Se da sua mãe, a Rainha Isabel II herdou a importância da
tradição (que na realidade significa entrega) e da estabilidade, do pai, Filipe
da Grécia, Duque de Edinburgo, o não conformismo, a curiosidade constante, a
paixão que põe em todas as causas. Dos dois, um enorme espírito de serviço e de
dever.
Profundo, espiritual, preocupado com o todo numa sociedade
cada vez mais individualista e racionalista, aberto à diferença e a construir
pontes num país cada vez mais multiétnico e multicultural que o fascina. Numa
sociedade que vive de pseudo celebridades construídas nos media e agora nas
redes sociais e que vão perdendo e ganhando fama, Carlos é uma constante. Sabe
que nem sempre compreendido, que foi sempre comparado. Nada disso o fez fazer
diferente que o seu patamar é outro. E é dessa diferença que vem o seu maior
poder, o de ser ele mesmo.
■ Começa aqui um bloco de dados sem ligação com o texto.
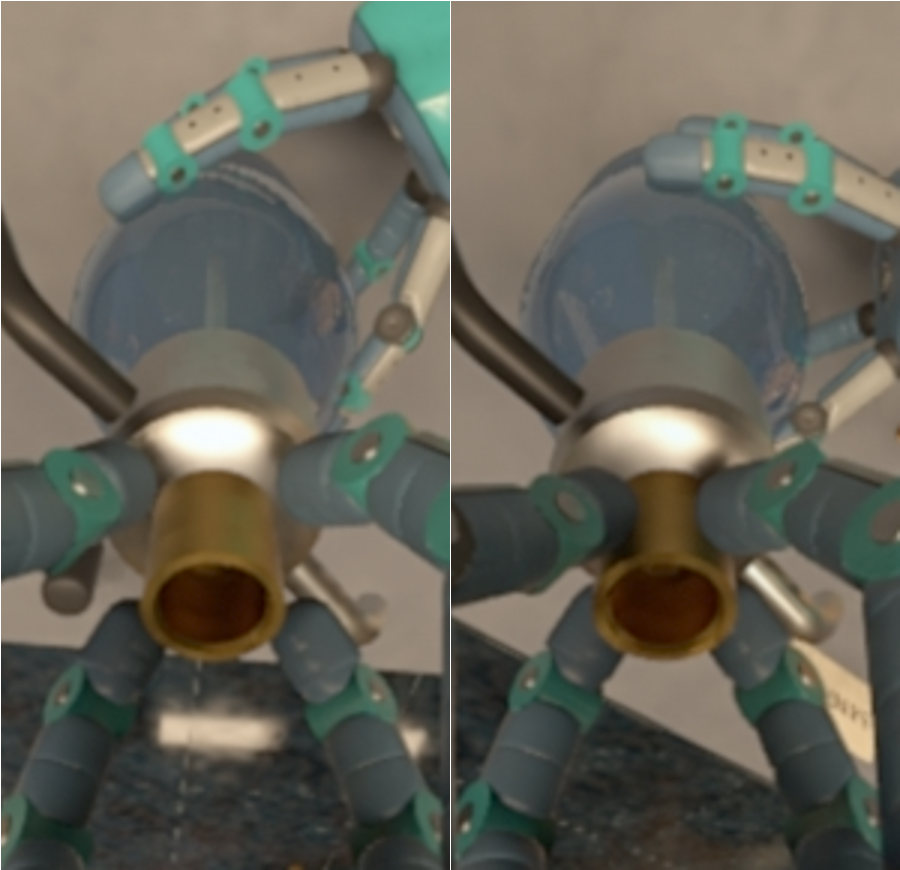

Um homem de
hoje que projecta o futuro.
Se a sua mãe e anterior Rainha foi a mais dedicada dos
servidores públicos, Carlos terá de continuar esse papel reforçado agora no
sentido de o colocar a ele como o guardião de toda essa herança transmitida de
geração em geração, sempre com capacidade de adaptação aos tempos e que fará
dele também a chave de todo o sistema monárquico pconstitucional britânico,
garante da continuação do funcionamento das instituições e, portanto, do bem
estar das populações. A aliança entre a coroa e o povo, o principal
protagonista desta história. A mais antiga democracia parlamentar do mundo e um
homem comprometido, responsável e sabedor da sua missão. Um sistema que
funciona e uma nova era, a de Carlos III de um Reino que vai continuar Unido.